Tom and I went down to ask the building manager to put the charcoal out and she and I ended up having an unpleasant interaction, but it can’t have escaped her notice that Tom was ready to say something about the grilling himself.

At that point, Tom was also ready to talk to the landlords about it, but then he decided to write the building manager directly and propose the use of a propane grill, and then he lost his enthusiasm for having this conversation, for which I can't really blame him.

Normally I would have pestered him until he did it, but he made a convincing case for a cooling-off period, and then I was away, and then there hadn’t been any grilling for a bit, and we decided to wait and see what happens.

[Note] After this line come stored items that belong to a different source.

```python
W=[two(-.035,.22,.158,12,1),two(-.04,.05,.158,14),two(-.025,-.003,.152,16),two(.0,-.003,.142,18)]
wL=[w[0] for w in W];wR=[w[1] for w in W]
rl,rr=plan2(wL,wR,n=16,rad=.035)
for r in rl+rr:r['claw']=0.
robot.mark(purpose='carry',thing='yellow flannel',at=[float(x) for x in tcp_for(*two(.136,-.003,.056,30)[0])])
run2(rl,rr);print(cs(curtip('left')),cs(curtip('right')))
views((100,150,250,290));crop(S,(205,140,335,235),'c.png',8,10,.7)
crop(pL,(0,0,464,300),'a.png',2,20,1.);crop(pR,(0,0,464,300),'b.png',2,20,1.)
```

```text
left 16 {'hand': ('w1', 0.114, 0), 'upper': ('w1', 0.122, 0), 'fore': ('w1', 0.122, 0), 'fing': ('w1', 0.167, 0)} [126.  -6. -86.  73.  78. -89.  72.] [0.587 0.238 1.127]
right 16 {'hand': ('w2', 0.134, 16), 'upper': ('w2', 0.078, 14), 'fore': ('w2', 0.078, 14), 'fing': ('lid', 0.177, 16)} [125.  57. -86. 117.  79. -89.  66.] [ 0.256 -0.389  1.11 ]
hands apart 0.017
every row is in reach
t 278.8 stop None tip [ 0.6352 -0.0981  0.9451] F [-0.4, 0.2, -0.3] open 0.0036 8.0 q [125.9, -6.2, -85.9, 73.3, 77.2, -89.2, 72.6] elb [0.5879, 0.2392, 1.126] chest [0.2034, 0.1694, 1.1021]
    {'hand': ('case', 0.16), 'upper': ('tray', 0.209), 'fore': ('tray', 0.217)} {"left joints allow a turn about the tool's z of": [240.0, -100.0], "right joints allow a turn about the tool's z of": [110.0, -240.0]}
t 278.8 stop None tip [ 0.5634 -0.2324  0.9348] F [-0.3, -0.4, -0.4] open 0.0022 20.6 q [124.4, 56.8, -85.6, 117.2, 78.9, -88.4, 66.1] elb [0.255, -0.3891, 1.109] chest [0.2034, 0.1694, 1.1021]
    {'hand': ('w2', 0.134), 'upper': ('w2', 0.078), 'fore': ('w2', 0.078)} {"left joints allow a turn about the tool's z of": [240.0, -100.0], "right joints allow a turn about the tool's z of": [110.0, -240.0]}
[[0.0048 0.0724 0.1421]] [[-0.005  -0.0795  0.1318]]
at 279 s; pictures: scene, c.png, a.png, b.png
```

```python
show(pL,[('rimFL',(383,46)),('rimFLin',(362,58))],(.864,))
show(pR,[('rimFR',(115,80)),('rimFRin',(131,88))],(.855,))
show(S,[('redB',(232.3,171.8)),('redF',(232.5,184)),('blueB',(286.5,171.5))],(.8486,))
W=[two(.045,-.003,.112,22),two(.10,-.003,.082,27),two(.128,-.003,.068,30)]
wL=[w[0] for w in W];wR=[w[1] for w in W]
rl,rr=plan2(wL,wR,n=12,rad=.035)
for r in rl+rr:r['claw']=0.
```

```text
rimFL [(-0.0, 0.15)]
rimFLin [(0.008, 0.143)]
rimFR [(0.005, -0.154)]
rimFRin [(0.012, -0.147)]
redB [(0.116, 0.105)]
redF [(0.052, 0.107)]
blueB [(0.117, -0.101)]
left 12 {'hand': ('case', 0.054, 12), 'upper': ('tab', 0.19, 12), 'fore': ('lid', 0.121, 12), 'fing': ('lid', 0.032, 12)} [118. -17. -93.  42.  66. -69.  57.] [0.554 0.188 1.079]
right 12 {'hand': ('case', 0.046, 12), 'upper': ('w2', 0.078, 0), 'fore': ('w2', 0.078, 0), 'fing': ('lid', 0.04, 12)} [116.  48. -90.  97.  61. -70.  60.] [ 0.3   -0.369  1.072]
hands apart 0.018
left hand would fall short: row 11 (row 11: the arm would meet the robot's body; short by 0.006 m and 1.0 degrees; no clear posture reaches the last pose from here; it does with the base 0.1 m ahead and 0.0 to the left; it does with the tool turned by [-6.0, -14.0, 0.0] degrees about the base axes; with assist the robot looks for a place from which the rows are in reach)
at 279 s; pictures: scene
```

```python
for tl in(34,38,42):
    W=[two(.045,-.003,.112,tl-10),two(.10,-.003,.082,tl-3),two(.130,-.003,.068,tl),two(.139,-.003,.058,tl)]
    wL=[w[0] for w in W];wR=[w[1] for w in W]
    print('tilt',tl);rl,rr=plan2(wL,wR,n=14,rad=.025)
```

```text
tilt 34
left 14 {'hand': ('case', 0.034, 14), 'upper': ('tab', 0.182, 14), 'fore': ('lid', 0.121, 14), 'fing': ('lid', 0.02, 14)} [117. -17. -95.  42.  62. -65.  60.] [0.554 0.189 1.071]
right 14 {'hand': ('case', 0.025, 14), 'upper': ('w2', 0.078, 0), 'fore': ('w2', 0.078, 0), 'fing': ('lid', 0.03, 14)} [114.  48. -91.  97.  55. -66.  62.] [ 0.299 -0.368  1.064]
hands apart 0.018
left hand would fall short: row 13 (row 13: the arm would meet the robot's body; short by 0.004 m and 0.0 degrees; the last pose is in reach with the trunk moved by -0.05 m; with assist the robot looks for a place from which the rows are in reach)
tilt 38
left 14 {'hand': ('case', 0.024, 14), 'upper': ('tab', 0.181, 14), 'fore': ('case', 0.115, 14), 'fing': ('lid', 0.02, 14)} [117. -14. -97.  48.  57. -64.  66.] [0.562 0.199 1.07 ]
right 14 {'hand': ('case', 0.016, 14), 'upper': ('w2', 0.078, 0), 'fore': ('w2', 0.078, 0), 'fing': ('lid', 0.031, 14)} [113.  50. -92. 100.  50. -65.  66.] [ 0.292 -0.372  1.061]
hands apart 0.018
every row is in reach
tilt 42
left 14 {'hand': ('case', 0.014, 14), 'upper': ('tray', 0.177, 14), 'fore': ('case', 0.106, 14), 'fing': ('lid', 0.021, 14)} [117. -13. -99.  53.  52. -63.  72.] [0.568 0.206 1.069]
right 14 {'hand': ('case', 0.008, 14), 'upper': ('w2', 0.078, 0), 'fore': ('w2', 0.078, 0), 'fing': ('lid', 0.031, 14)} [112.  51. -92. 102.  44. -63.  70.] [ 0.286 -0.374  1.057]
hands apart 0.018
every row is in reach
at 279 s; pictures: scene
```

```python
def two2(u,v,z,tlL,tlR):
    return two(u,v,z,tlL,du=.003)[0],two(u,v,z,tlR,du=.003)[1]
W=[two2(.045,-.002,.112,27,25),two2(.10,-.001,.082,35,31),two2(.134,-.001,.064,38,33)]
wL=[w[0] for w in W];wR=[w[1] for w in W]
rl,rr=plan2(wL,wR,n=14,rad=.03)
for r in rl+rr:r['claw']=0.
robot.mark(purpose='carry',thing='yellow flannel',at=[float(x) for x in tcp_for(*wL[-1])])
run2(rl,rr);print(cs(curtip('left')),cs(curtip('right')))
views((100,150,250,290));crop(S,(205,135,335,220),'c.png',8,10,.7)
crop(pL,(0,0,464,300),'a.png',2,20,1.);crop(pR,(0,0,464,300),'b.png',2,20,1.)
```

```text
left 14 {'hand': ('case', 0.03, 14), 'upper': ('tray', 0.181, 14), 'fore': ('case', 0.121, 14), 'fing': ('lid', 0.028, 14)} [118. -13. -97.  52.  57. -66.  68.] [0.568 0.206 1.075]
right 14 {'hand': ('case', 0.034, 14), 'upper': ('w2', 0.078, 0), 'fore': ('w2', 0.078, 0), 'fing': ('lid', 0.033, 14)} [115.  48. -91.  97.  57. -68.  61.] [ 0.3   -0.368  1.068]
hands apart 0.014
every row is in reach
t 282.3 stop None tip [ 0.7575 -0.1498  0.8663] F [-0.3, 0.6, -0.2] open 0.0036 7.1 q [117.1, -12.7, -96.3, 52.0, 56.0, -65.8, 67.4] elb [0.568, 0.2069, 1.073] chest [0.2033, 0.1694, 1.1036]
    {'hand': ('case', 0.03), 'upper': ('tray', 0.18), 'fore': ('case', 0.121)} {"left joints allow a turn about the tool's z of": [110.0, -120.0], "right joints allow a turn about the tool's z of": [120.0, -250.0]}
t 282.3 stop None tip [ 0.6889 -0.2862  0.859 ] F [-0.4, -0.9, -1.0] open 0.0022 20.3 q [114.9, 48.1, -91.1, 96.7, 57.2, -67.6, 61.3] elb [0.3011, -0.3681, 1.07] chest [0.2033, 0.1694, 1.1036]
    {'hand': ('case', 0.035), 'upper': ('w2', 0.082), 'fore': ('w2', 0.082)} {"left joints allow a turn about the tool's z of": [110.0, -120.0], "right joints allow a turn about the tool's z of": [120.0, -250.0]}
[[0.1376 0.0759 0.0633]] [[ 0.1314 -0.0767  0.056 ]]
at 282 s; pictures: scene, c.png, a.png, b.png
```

And so far, nothing has happened. My theory is that the building manager talked to the other griller and his wife the next day and they gently said, “Yeah, our place did smell of smoke,” and that she finally figured out that if it’s bothering me plus Tom plus the other neighbors, maybe it’s not such a brilliant thing to do. (Though I’m sure she will never get to the point of thinking maybe she shouldn’t have sent a letter to everyone in the building saying I’m the only tenant who has this weird and unfathomable prejudice against smoke and fumes.)

Meanwhile, I also have the feeling that the nice wife said to her husband that she really didn’t feel comfortable grilling outside other people’s windows; she said to me once that she didn’t like to think they were bothering people. In any event, there has been no more grilling, and one day not long ago the neighbor went out and got his little grill and brought it back upstairs, and just a day or two ago, the building manager’s grill disappeared from the back yard.

It has been an interesting exercise for me in doing nothing, which is not what I normally do.

2 comments:

Lisa Morin Carcia said...

I went to the Seattle page of Weather Underground to see if I could find some empirical support for my observation that it is always much colder downtown on 3rd Avenue than it is just a short distance away at our apartment. Unfortunately, many of the weather stations have cryptic names like "NOS NWLON" that don't make it obvious where in Seattle they're located. Right this minute, the station that appears to be closest to our apartment is reporting a temperature of 74 degrees. There's no way it's that warm down here on 3rd Avenue.

Bugwalk said...

It's amazing in what a short distance the temperature can vary.